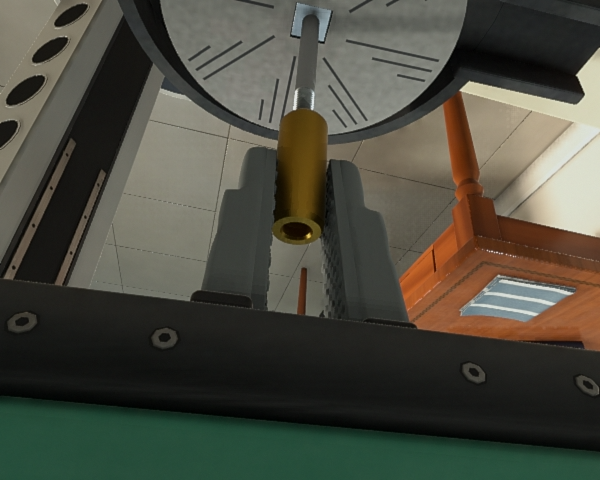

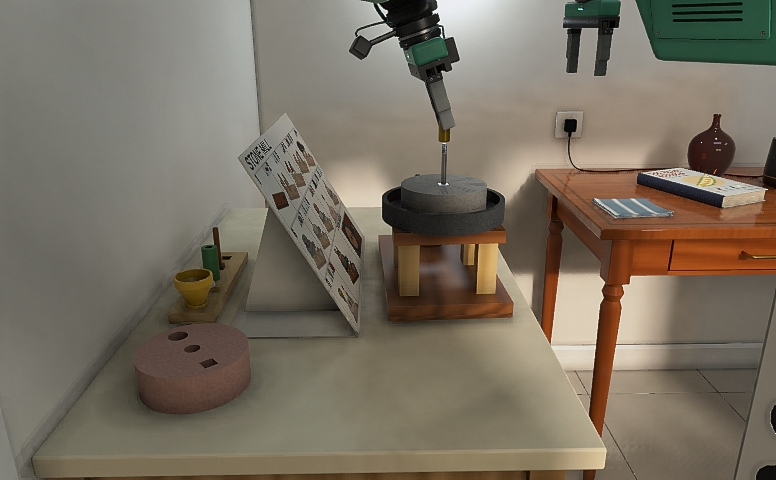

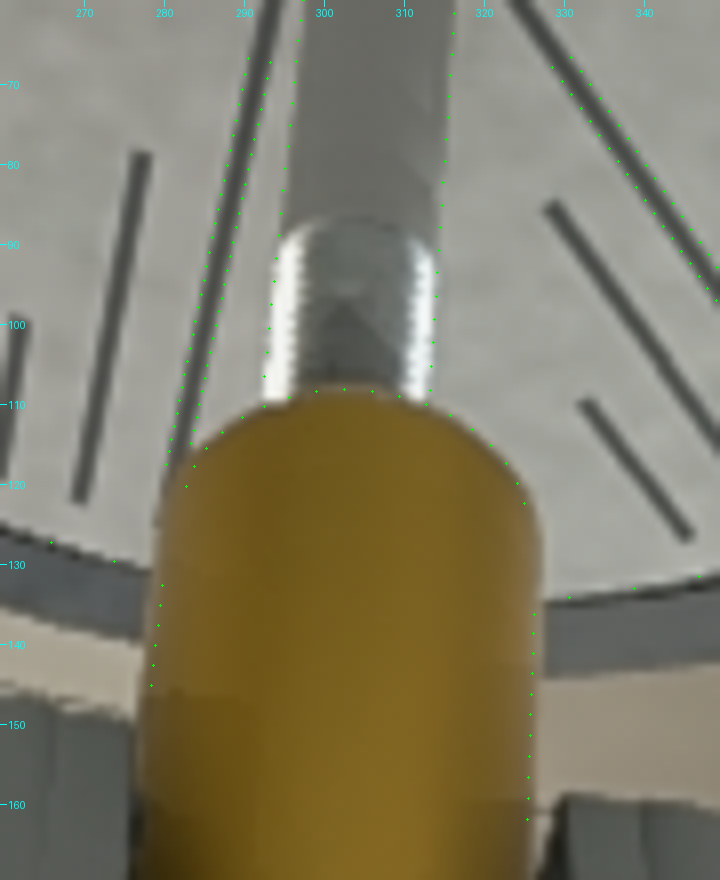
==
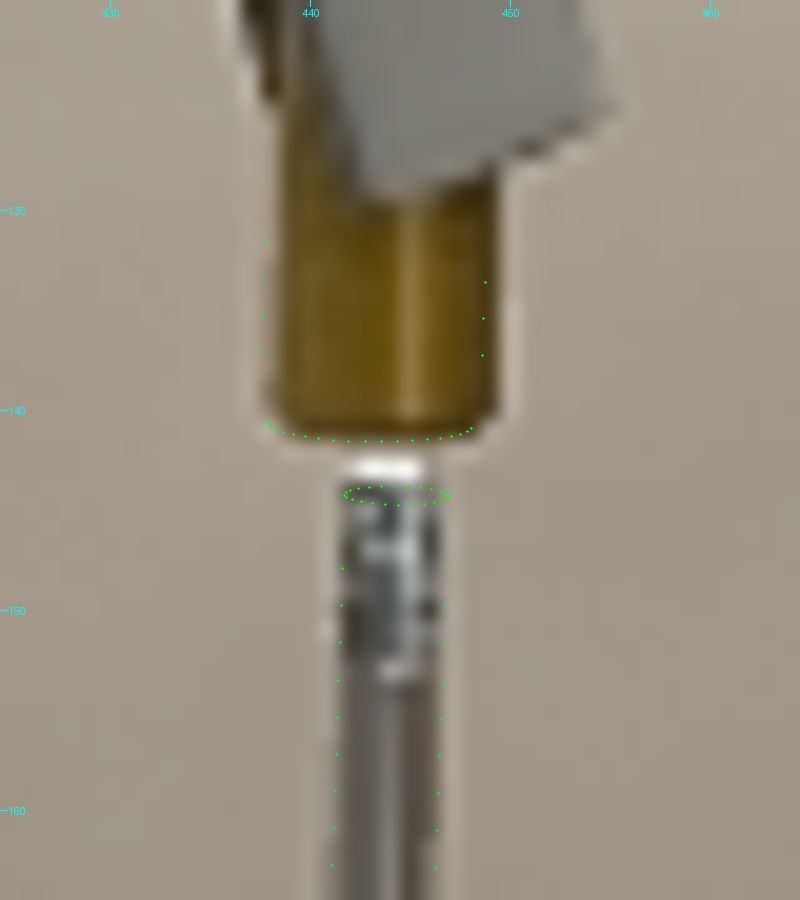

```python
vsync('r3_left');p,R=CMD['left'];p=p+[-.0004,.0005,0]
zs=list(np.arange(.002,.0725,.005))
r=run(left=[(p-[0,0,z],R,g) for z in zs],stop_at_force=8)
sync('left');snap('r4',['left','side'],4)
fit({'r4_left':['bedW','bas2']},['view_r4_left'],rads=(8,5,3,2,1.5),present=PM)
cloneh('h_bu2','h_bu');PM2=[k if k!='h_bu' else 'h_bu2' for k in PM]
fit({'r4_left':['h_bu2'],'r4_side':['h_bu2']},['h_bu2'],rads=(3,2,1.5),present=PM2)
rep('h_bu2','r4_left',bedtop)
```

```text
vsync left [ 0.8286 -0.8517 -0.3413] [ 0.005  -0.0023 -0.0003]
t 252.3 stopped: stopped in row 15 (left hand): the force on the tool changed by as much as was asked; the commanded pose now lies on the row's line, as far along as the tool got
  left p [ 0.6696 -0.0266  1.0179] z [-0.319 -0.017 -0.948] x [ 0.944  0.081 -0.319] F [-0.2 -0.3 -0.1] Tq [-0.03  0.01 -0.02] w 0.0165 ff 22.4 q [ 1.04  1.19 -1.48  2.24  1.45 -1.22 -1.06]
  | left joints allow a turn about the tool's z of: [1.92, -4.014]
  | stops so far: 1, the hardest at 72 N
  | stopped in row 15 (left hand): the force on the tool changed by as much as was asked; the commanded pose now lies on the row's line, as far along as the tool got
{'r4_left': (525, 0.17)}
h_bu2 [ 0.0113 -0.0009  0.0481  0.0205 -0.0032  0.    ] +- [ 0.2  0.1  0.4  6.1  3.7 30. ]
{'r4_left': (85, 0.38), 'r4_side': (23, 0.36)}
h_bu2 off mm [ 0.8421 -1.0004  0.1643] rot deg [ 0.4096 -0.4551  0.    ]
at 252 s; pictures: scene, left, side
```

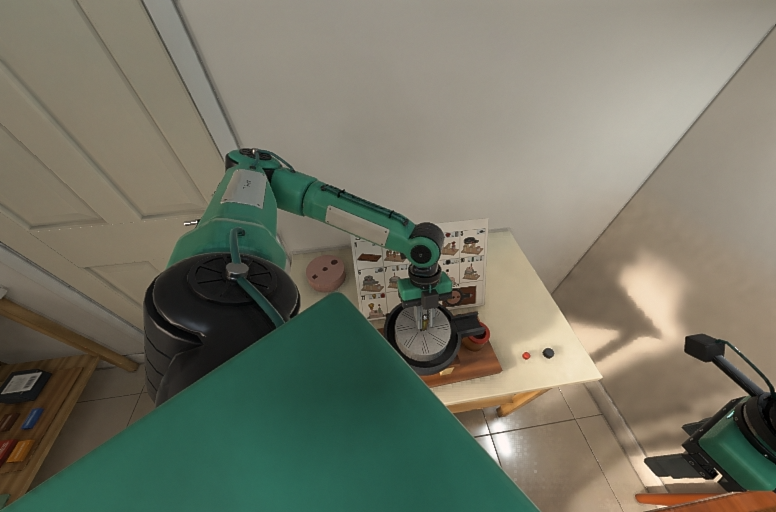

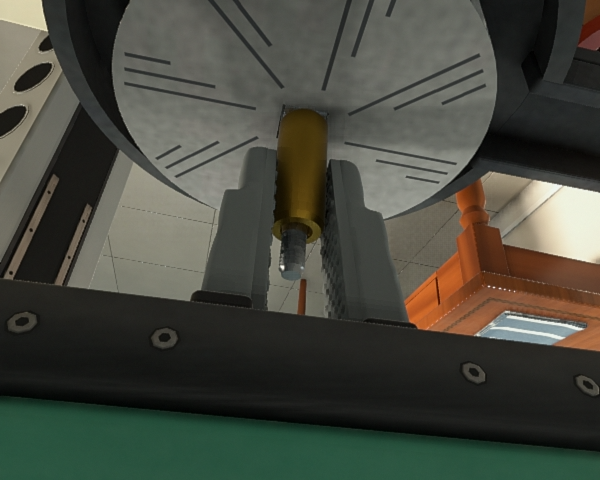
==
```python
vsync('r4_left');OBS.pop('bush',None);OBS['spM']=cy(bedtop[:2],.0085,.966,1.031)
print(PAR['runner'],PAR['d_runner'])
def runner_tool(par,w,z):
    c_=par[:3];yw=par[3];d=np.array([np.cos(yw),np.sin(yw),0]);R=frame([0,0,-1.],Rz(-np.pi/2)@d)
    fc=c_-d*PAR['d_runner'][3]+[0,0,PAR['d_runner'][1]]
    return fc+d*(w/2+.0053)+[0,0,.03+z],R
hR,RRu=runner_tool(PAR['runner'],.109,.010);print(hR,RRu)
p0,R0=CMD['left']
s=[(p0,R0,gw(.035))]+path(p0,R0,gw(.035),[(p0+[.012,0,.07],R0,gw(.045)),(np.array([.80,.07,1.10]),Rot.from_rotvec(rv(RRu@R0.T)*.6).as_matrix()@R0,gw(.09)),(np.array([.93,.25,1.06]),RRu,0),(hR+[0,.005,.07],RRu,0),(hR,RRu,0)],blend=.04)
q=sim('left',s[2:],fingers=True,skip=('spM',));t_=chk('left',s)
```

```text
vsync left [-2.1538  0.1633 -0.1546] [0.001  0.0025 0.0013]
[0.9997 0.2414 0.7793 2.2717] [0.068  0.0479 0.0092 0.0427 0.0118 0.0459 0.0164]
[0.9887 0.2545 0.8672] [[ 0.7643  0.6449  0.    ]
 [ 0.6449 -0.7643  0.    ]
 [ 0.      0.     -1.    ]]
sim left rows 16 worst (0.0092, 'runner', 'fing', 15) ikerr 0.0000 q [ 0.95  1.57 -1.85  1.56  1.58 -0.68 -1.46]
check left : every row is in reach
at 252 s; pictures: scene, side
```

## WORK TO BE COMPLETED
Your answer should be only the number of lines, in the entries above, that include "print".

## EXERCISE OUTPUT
2